It is the number one reason why I hate christianity.
I have to agree with you here. We tell our children that we are 'fallen' and defective. Rather than just teaching them that we are human, and this is what we have to work with, and we can do incredible things with that, we have to teach them that they are incomplete and bad without intercession. We teach them to look for the worst in humans, in order to confirm their biases, and then they pop up on forums and lament the sad downward spiral of humanity---when actually things have greatly improved, but they can't fully celebrate that and focus on where we need to work harder. What's the use? Humans are just bad, and getting worse.
We look at a newborn, and it is a marvelous sight. But somewhere in the Christian mind this teeny, tiny human is fallen and sinful and already in need of some kind of salvation. A sad, dismal and totally unnecessary way to view the world. It's a contaminant.
So we have human suffering, and Christians step up to the plate------------to blame human's sinful nature. LOL
When we see tiger suffering (as BOTR brought out) we don't blame the tiger's sinful nature---some people even blame that suffering on we wretched humans. Is the weather bad? Yeah---it's cuz humans are defective. Is an asteroid hurling toward earth? Yep---human imperfect. You see, our imperfection is so profound, so powerful, that it can even cause events in the cosmos. Humans are, afterall, the center of creation. LOL
But seriously. I'm glad I not caught up in that muck anymore. It really is a hateful way to view fellow humans. I prefer the it is what it is approach, and then do what I can do to improve that to the best of my ability. It's just not something I think we should leave up to God or Christ
And I'll give you the answer to the OP. If Jesus existed, he was a man. He was a man born in Palestine. He had Jewish parents, and human dna. He lived, he ate, he preached, and he DIED. He got tired. He got sniffles. He looked like his parents, as the society would have been homogenous. He did good and he did bad. I suspect he was a political trouble maker, not necessarily a bad thing, but he was a political player. A rebel.
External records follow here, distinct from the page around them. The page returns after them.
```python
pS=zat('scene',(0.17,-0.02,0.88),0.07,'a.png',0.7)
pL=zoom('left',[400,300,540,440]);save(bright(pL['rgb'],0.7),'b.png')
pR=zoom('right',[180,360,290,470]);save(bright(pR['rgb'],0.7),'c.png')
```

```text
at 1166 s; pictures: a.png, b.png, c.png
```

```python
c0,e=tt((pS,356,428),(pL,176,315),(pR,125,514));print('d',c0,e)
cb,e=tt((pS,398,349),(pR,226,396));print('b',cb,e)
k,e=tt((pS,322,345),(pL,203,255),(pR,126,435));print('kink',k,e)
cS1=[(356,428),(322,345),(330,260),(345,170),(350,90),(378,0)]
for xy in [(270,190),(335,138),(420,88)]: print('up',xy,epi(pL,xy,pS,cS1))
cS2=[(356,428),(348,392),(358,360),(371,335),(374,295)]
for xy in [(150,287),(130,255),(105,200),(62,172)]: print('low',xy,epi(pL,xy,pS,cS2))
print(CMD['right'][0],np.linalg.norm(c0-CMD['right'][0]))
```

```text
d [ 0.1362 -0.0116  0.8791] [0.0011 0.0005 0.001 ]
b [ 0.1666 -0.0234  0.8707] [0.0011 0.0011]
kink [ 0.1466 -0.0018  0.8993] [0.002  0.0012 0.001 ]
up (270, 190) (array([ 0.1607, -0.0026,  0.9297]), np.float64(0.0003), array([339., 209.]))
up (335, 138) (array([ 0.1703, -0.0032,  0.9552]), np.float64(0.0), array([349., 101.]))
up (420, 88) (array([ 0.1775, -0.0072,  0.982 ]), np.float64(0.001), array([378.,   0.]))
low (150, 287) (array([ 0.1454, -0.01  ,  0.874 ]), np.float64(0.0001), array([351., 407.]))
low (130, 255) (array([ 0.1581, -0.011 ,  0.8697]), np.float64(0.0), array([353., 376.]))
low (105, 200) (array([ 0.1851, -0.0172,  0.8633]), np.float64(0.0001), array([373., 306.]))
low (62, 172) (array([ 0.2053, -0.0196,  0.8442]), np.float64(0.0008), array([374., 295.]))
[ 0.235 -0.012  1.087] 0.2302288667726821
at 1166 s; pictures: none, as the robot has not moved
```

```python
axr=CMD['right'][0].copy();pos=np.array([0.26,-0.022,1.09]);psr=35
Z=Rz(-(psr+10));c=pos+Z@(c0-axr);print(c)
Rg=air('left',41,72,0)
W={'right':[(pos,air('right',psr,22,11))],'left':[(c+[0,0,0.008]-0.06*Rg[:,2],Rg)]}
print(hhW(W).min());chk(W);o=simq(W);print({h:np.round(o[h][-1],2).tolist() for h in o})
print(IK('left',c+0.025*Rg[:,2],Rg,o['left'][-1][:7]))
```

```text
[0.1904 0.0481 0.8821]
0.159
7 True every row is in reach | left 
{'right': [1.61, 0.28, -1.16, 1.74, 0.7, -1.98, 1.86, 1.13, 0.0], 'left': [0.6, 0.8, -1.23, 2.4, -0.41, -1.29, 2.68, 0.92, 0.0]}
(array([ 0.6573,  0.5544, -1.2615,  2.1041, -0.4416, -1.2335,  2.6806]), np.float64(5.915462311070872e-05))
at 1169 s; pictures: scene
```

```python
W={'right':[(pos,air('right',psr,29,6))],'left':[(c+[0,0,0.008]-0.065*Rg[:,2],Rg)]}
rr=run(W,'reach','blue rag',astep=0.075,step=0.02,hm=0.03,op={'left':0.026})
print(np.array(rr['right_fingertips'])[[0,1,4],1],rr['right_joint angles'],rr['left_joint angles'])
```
That's if he existed, and I'm of the opinion that he did. But maybe he didn't. And what followed is what follows with many influencial people. Their deaths are used to uphold an ideology and the grow and become more perfect after their deaths than they ever could have been during their life. We like to saint people----ordinary people who maybe did some extraordiary things. He taught nothing new, nothing fresh, but simply consolidated some very old and tested ideas that perhaps the Jews were rejecting because they were foreign. He was kind of like John Lennon, who is also viewed as a saint, just a few short years after his death. It doesn't take long.